Evaluation needs to focus on measuring outcomes that reveal the extent and kinds of impact the project has on its participants. Impact could be reported in the amount of change in behavior, attitude, skills, knowledge or condition of the target population. Ultimately, information on outputs and outcomes is essential for public health action, and it is the foundation for policy making, planning, programming, and accountability.  Health metrics are necessary and important to ensure accountability and achieve best practice standards.  Unfortunately, high quality health information is not widely available in developing countries, and outcomes are frequently not measured by organizations.  

Ethical Frameworks for Innovation

Several ethical frameworks have been suggested to guide the development and implementation of an innovation and to ensure that it will not be harmful.
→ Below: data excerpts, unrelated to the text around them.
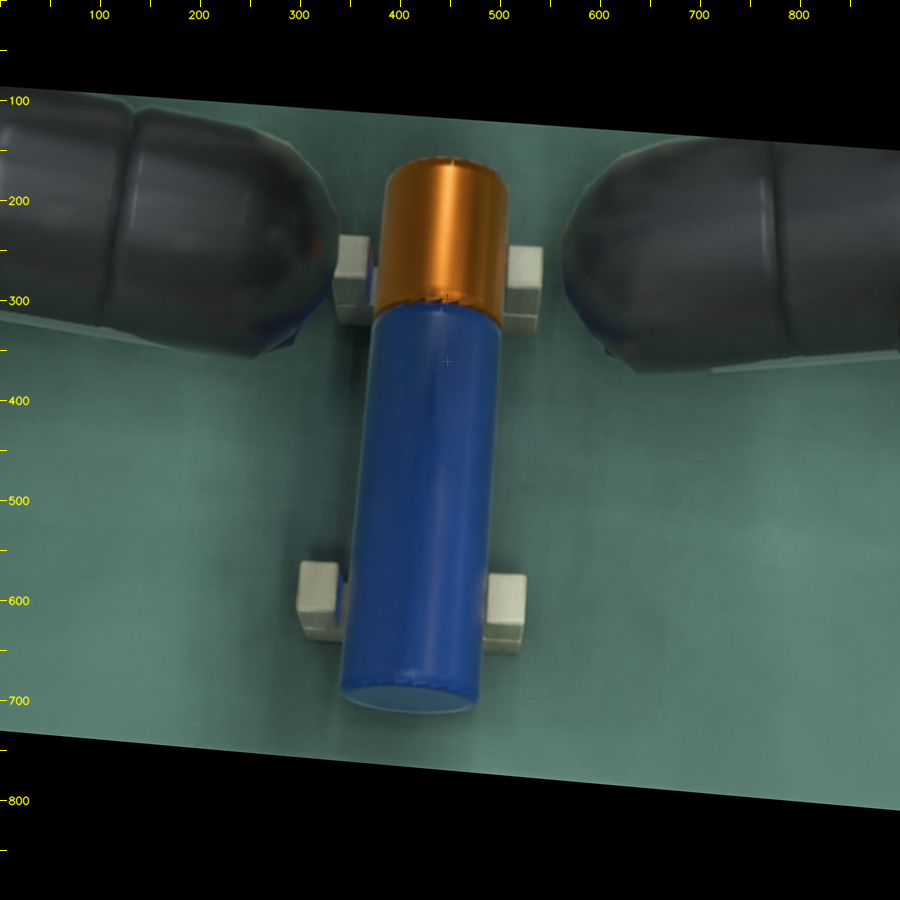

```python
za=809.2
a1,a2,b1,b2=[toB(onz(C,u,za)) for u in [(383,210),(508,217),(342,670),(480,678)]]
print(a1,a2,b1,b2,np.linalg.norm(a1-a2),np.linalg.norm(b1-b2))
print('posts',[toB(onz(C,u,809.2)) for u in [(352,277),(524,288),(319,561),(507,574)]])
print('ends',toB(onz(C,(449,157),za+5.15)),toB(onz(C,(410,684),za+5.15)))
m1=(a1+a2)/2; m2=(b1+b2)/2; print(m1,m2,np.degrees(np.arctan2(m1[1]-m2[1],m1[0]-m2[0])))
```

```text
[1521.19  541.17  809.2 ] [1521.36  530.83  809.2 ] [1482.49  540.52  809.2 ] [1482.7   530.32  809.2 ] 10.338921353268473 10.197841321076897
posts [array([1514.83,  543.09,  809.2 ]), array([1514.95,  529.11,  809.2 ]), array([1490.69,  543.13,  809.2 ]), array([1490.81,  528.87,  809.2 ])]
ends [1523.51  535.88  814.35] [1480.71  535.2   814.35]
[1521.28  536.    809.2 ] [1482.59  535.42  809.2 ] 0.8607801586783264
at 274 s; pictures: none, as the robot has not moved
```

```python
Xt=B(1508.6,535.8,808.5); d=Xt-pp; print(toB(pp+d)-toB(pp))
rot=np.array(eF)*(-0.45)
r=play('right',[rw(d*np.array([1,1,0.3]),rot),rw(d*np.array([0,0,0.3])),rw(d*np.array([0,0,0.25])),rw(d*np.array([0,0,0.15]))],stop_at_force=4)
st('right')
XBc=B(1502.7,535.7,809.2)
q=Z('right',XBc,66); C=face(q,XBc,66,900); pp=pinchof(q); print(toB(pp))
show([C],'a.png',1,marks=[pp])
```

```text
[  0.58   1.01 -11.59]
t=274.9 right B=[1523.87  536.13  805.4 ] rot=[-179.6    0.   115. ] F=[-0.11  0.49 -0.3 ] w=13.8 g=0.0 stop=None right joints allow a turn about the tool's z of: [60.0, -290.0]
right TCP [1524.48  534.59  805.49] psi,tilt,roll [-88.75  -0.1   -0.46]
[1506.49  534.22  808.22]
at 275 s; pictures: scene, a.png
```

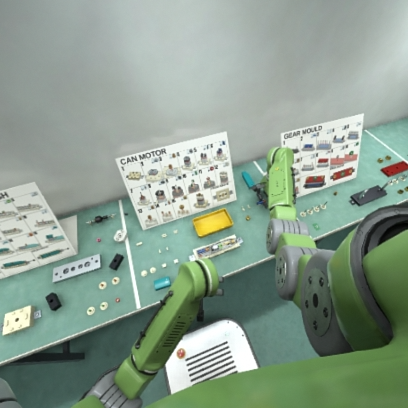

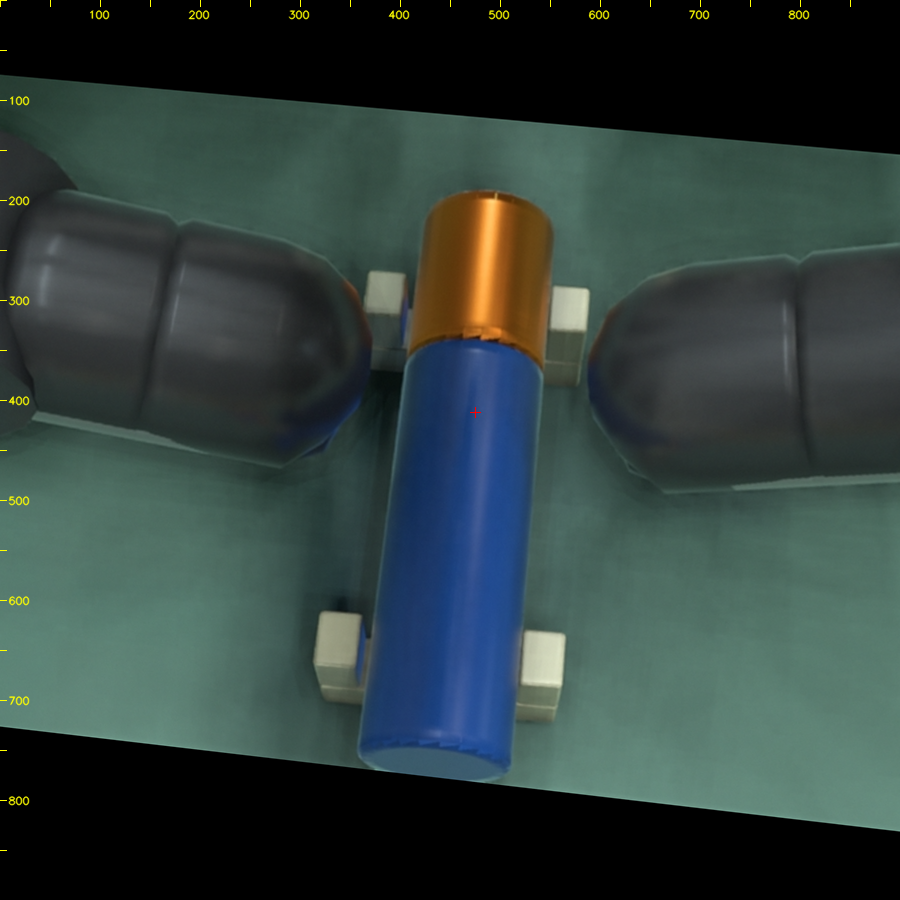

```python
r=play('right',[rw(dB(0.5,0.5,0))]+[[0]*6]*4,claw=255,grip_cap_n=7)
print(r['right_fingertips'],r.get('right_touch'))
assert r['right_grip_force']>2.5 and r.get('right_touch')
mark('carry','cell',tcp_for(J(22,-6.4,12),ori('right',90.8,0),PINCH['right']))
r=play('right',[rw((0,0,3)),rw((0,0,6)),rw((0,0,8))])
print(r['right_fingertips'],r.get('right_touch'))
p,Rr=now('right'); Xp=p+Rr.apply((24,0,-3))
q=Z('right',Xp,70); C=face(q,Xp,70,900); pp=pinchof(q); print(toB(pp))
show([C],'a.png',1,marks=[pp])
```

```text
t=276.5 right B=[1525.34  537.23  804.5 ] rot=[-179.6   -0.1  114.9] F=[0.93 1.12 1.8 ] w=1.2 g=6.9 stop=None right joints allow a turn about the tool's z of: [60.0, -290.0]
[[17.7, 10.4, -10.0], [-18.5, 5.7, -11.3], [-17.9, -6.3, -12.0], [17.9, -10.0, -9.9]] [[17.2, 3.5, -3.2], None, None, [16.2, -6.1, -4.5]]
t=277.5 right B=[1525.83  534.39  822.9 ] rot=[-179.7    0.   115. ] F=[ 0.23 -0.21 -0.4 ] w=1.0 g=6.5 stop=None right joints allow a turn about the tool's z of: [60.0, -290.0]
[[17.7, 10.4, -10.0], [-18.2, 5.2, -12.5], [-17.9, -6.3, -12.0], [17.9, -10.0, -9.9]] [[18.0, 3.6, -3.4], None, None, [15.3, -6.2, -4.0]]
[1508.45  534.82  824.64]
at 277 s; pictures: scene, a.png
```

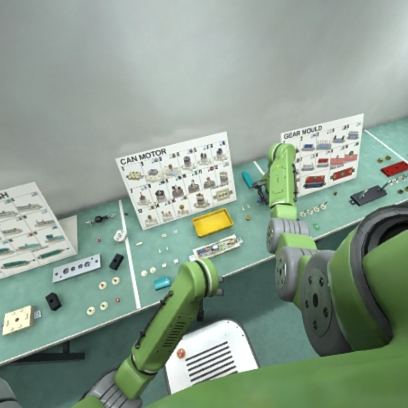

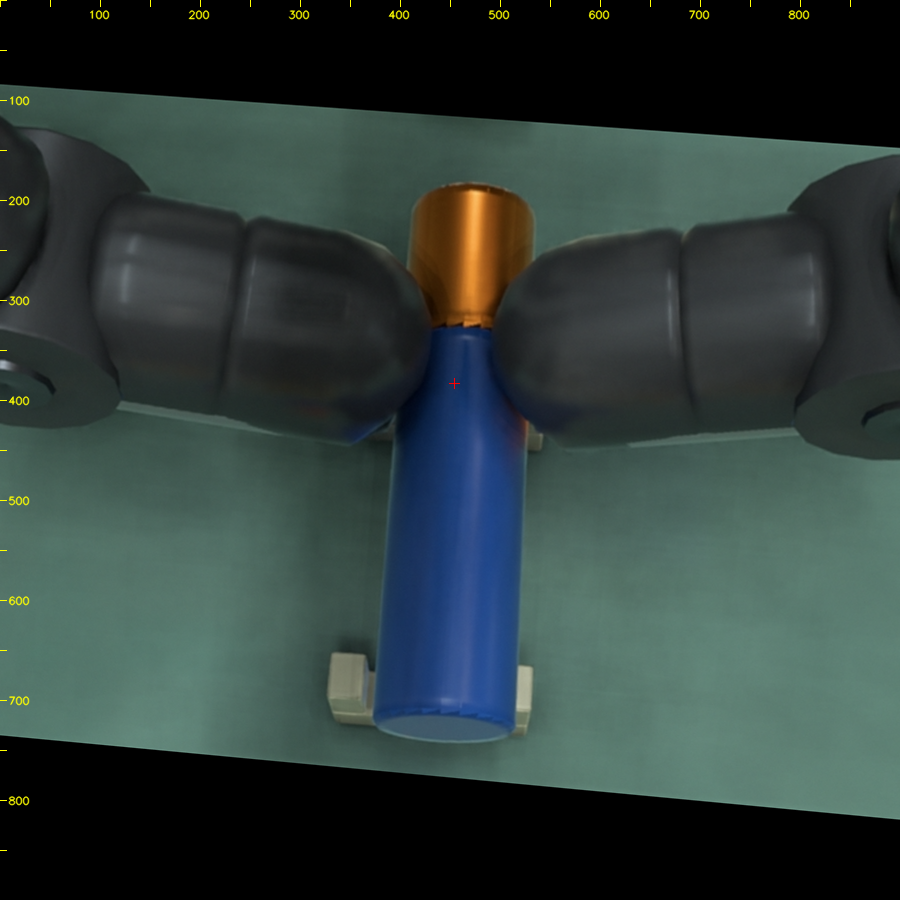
Two of these frameworks, utilitarianism and human rights are outlined below.(4)  As each framework contains major strengths and serious flaws, it is important to consider both and avoid narrowly committing to one over the other.

Utilitarianism: The greatest good for the greatest number

Strengths as an Ethical Guide

  • Encourages efficiency and productivity.

  • Parallels profit maximization.

  • Encourages looking beyond the individual to assess impact of decisions on all constituencies.

Weaknesses as an Ethical Guide

  • Virtually impossible to quantify all important variables.

  • Can result in unjust allocation of resources, particularly when some individuals or groups lack representation of “voice”.

  • Can result in abridging some people’s rights to achieve the utilitarian outcome.

Rights: An Individual’s rights should not be violated

Strengths as an Ethical Guide

  • Protects the individual from injury and establishes spheres of freedom.

  • Establishes standards of social behavior that are independent of outcomes.

Weaknesses as an Ethical Guide

  • Can encourage individualistic, selfish behavior that interferes with order and cooperation.

  • Establishes personal prerogatives that may present obstacles to productivity and efficiency.

Conclusion

Innovation in global health today goes hand-in-hand with social entrepreneurship.  Social entrepreneurship combines the passion of a social mission with business ideas of discipline, innovation, and determination.  Social entrepreneurs in global health are creative, willing to think outside the box, and ready to apply ideas to new situations.

Of course, not all social innovations are successful.  While failures inform social entrepreneurs about what to avoid in a future enterprise, they can cause significant harm to “test” populations.  Because social entrepreneurs work in different social contexts, they must always evaluate their innovative ideas within a variety of ethical frameworks.

Footnotes

(1) Daar, A. S., H. Thorsteinsdottir, D. K. Martin, A. C. Smith, S. Nast, and P. A. Singer. 2002. Top ten biotechnologies for improving health in developing countries. Nat. Genet. 32:229-232.

(2) Rogers, E.M. Diffusion of Innovations, Fifth Edition. Free Press, New York, 1995.

(3) Attridge, Derek. 1999. “Innovation, Literature, Ethics: Relating to the Other.” PMLA 114:20–31.

(4) Page, Robert. Ethics in Innovation. Survey Insights. Unpublished material.